Wenn die Symptome anhalten oder schwerwiegend werden, empfiehlt der Arzt eine Operation.

  • Chirurgische Behandlung zur Behandlung der zervikalen Spinalkanalstenose: Sie zielt darauf ab, den Druck auf das Rückenmark zu verringern, indem der Spinalkanal erweitert wird. Zu den Verfahren zur Behandlung der Spinalkanalstenose gehören:
    • Laminektomie: Eine Laminektomie wird durchgeführt, wenn der Bandscheibeninhalt und die Knochensporne in den Spinalkanal gelangt sind. Dieser chirurgische Eingriff umfasst das Entfernen oder Trimmen des Laminaknochens, um den Wirbelkanal zu erweitern und mehr Platz für das Rückenmark zu schaffen. Dadurch kann sich das Rückenmark entspannen, wenn der Druck nachlässt.
    • Anteriore zervikale Diskektomie und Fusion: Eine Fusionsoperation konzentriert sich auf die Verbindung von zwei oder mehr Knochen zu einem einzigen festen Knochen. Meistens wird die Fusionsoperation durch den vorderen Teil des Halses durchgeführt, um die Halsknochen zu verschmelzen. Der Chirurg entfernt während der Operation die Bandscheibe (Diskektomie) zwischen zwei Wirbeln. Das gibt der Wirbelsäule Stabilität.
    • Korpektomie und Strut Graf: Eine Korpektomie hilft bei der Druckentlastung eines großen Teils des Rückenmarks. Der Chirurg entfernt bei diesem Eingriff den vorderen Teil der Wirbelsäule sowie mehrere Wirbelkörper. Mit Hilfe von Knochenersatzmaterialien werden die Hohlräume dann aufgefüllt. Anschließend werden Metallplatten und Schrauben verwendet, um die Wirbelsäule während der Heilung an der richtigen Stelle zu fixieren. Eine Korpektomie wird im Allgemeinen in schweren Fällen von Spinalkanalstenose verwendet.

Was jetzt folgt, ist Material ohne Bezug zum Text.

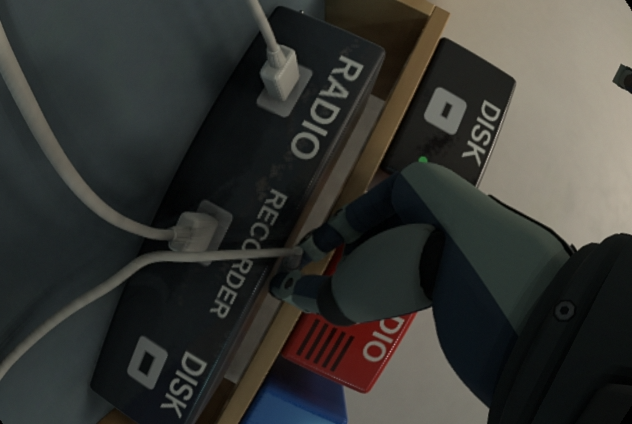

Es gibt alternative Therapien zur Behandlung der Halswirbelsäulenstenose wie:

  • Chiropraktische Behandlung der Halswirbelsäulenstenose: Es handelt sich um die Anwendung von Traktion und Zugkraft, um den Zwischenwirbelraum zu vergrößern. Die chiropraktische Behandlung basiert auf der Philosophie, dass die Bewegungseinschränkungen der Wirbelsäule Nacken- und Rückenprobleme verursachen. Auch bei akuten Rückenschmerzen hat sich diese Behandlungsstrategie als wirksame Therapie erwiesen.
  • Akupunktur  und Akupressur : Bei dieser Behandlung werden bestimmte Stellen auf der Haut durch verschiedene Behandlungen mit dünnen, festen Metallstiften stimuliert, die in die Haut eindringen, oder durch Druck auf die Punkte mit der Hand.

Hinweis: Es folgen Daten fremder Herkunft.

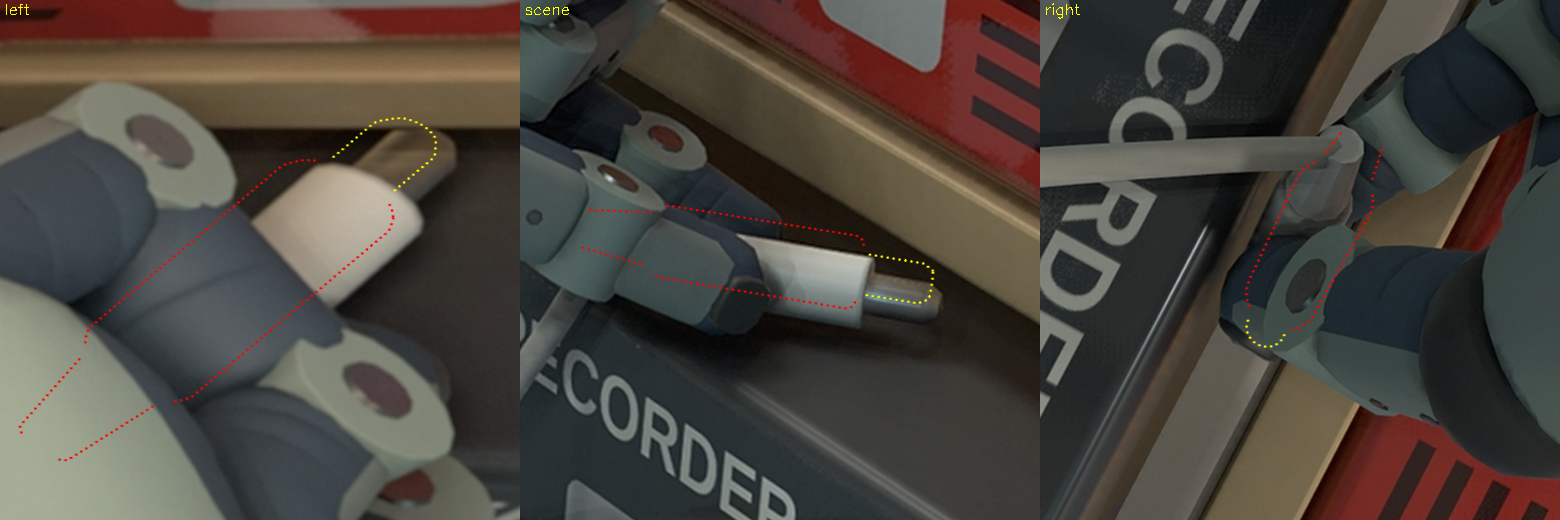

Bewältigung der zervikalen Spinalkanalstenose

Patienten mit leichten Symptomen folgen einer nicht-chirurgischen Behandlung für drei bis sechs Monate. Manche müssen die Halskrause monatelang tragen.

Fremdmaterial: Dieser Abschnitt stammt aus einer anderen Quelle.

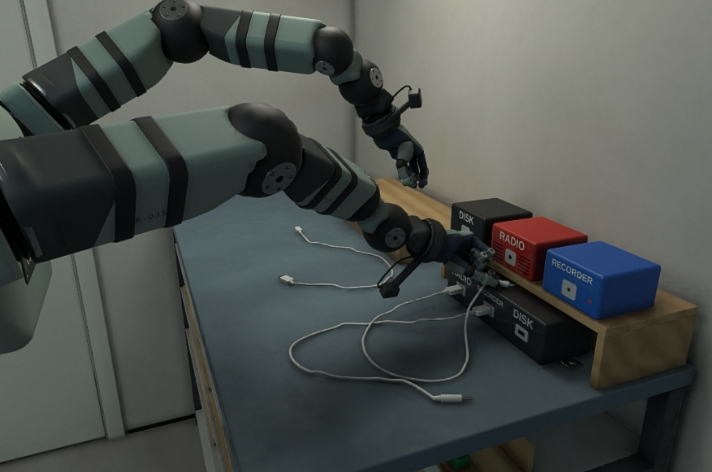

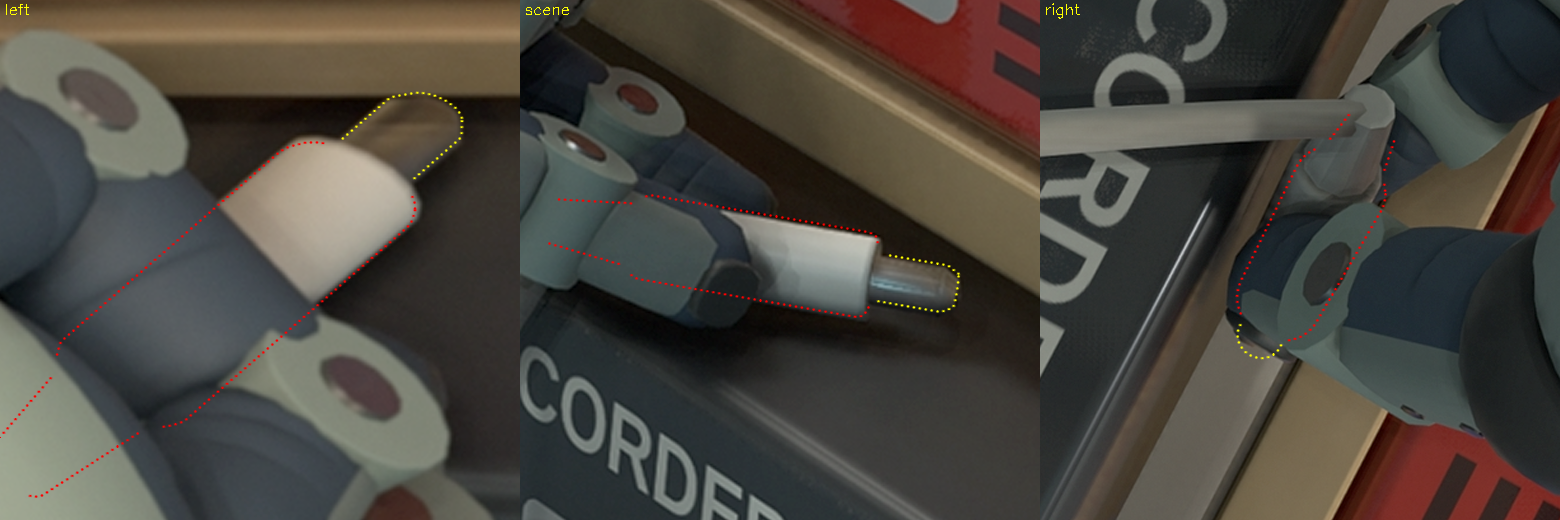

Falls der Zustand schwerwiegend ist oder durch nicht-chirurgische Behandlung nicht geheilt wird, wird eine Operation gewählt. Nach der Operation muss der Patient einige Tage im Krankenhaus bleiben und den Anweisungen des Physiotherapeuten folgen, die den Nacken nicht belasten. Während der Genesung kann ein Patient in eine Halo-Weste oder eine starre Nackenstütze gelegt werden, die die Bewegung im Nacken einschränkt und eine Fusion der Knochen und ihre Heilung ermöglicht. Diese Behandlung wird für fünf bis sechs Monate fortgesetzt. Die meisten Patienten rehabilitieren zu Hause. Knochenfusionen können mehrere Monate dauern.

Fazit

Zervikale Spinalkanalstenose ist eine fortschreitende Krankheit und die meisten ihrer Symptome treten im Alter auf. Es wird hauptsächlich durch den Verschleiß des Wirbelkanals verursacht, der das intern platzierte Rückenmark betrifft. Wenn sie nicht behandelt wird, kann sie gefährlich werden und zu einer Myelopathie führen . Chirurgische Behandlungen gelten in schweren Fällen von zervikaler Spinalkanalstenose als wirksam. Dauerhafte Nervenschäden und Degenerationen, die Schmerzen verursachen, können jedoch nicht behandelt werden. Solche Patienten können durch alternative Therapien Linderung erfahren. Wenn sich der Patient besser fühlt, kann er seine vorherigen Aktivitäten ausführen. Sie müssen jedoch ihre täglichen Aktivitäten ändern, um Probleme in der Zukunft zu vermeiden.